Apesar de precária e clandestina, a residência era onerada pelo pagamento de aluguel, mensalmente recolhido por pessoa ou grupo que sequer era proprietário. O atrativo da aventura era a localização privilegiada, uma vez que a maioria dos invasores trabalhava no centro da capital.
Prestativos, solidários e solícitos, políticos desfilaram lamentos, referindo-se mais à titularidade do imóvel que a questões de menor importância, como a vida humana e a política habitacional de sempre. Como novidade, prometeram verificar as condições das centenas de imóveis invadidos, na região.
Igualmente prestativos, solidários e solícitos, os mentores e incentivadores da ocupação não puderam comparecer à constatação dos escombros, certamente por deveras emocionados. Sequer recolheram bandeiras ou apagaram pichações.
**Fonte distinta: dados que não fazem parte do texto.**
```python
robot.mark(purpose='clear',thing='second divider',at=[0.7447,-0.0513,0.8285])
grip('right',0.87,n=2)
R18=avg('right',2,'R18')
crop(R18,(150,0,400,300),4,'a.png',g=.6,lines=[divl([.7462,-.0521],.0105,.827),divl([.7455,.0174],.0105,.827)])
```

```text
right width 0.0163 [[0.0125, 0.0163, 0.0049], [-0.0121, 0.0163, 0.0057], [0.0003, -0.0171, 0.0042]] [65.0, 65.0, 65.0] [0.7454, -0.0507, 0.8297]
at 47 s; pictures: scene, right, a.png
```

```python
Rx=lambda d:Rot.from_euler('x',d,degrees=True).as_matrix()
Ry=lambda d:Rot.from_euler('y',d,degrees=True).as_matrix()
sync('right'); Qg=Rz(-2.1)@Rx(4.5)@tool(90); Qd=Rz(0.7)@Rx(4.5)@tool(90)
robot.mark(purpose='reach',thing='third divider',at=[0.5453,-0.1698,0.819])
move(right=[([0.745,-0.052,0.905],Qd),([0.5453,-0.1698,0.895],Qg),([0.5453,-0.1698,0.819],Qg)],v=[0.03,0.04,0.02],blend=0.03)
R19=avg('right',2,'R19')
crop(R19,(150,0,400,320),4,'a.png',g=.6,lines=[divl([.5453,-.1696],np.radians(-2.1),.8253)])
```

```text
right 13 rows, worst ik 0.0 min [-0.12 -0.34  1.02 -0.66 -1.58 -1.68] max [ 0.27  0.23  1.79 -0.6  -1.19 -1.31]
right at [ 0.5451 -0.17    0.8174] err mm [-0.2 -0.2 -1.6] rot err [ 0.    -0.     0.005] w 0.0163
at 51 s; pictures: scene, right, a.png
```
Pouco sabemos a respeito da celeridade com que tramitaram, na justiça, os pleitos de reintegração de posse do imóvel, e sequer lemos os arrazoados que clamaram por urgência, uma vez que o episódio envolvia centenas de crianças e idosos, em condições sub-humanas. Mesmo deferida, a reintegração seria sucedida por negociações sem prazo.
O desastre, mais um, não constituiu novidade, mas demonstrou que nossas instituições pouco funcionam, e que continua válida a opção exercida desde 1.500, segundo a qual a melhor maneira de enfrentar um problema é ignorá-lo. O lado bom da tragédia é que, pelos próximos quinze dias, haverá alguma providência oficial acauteladora.
Em um país onde índios podem instituir pedágios, propriedades podem ser invadidas e vandalizadas, e nunca se sabe a jurisprudência de plantão, um ou outro desastre é normal.
O autor é engenheiro agrônomo e advogado, aposentado.